Miscellaneous material for your Monday reading.
- Gaby Hinsliff highlights the need for the UK (and the rest of the world) to cut ties with an entirely unerliable U.S., while John Crace discusses the futility of any action based on Keir Starmer's apparent assumption that Trump is sufficiently sentient to be calmed down and reasoned with. And Paul Krugman implores American businesses to end their Faustian bargains with the Trump regime.
- Kaamil Ahmed reports on Oxfam's latest research on the continued concentration of global wealth in the hands of a few billionaires - and how that's both a cause and effect of policy skewed to further enrich the wealthy. Harold Meyerson examines how the labour share of U.S. income is at an all-time low. And Julian Hinz et al. confirm (PDF) that the working class is bearing the brunt of Trump's tariffs out of its declining resources.
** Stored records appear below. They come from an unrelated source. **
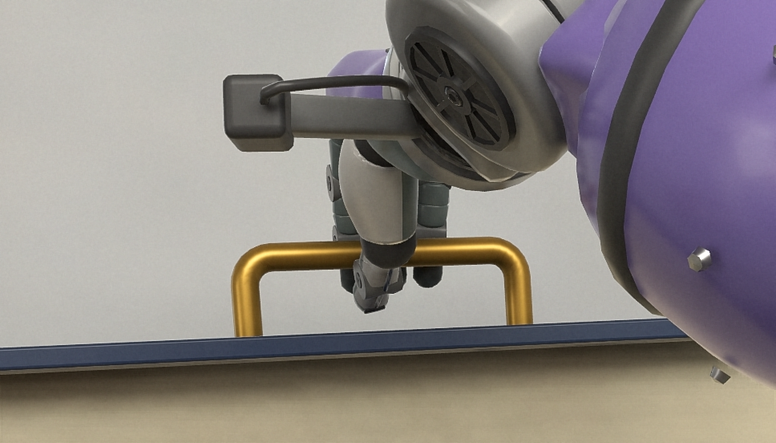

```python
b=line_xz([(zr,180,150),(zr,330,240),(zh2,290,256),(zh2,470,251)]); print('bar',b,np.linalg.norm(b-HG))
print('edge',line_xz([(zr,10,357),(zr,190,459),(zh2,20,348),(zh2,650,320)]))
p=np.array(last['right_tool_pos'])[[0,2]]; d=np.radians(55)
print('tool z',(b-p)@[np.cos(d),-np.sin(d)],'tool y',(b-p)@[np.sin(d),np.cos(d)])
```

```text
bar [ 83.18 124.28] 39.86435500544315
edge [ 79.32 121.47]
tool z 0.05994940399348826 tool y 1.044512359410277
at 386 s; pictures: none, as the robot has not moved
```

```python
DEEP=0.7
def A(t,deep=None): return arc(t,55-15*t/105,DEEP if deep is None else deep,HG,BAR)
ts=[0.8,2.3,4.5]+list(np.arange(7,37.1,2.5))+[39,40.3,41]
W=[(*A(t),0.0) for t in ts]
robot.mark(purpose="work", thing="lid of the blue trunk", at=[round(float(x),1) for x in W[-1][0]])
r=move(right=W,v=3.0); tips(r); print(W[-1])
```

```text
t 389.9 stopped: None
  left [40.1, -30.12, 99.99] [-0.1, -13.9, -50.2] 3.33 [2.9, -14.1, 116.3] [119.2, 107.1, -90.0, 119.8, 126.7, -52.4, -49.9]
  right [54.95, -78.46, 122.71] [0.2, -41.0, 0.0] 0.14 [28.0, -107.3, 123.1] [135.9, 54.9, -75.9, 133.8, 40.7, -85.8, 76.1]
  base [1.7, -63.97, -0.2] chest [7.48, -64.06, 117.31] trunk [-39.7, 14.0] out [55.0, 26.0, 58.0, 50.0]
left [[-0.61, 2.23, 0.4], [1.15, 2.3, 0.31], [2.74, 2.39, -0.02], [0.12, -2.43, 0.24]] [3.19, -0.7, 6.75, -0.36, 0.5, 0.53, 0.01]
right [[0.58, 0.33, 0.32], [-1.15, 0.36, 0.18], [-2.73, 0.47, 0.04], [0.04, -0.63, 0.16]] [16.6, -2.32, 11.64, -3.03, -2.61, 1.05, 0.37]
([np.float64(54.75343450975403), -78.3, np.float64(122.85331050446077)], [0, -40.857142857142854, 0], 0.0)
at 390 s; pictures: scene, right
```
- Lest anybody wrongly assume that Trump is the only North American leader looking to eliminate any consequences for corporate malfeasance (particularly for preferred donors and cronies), Sophie Elias-Pinsonnault and Silas Xuereb examine Mark Carney's plan to make the application of nearly all laws to corporations a matter of ministerial discretion.
- Finally, Charles Ferguson warns that artificial intelligence is on the verge of taking over media as we know it.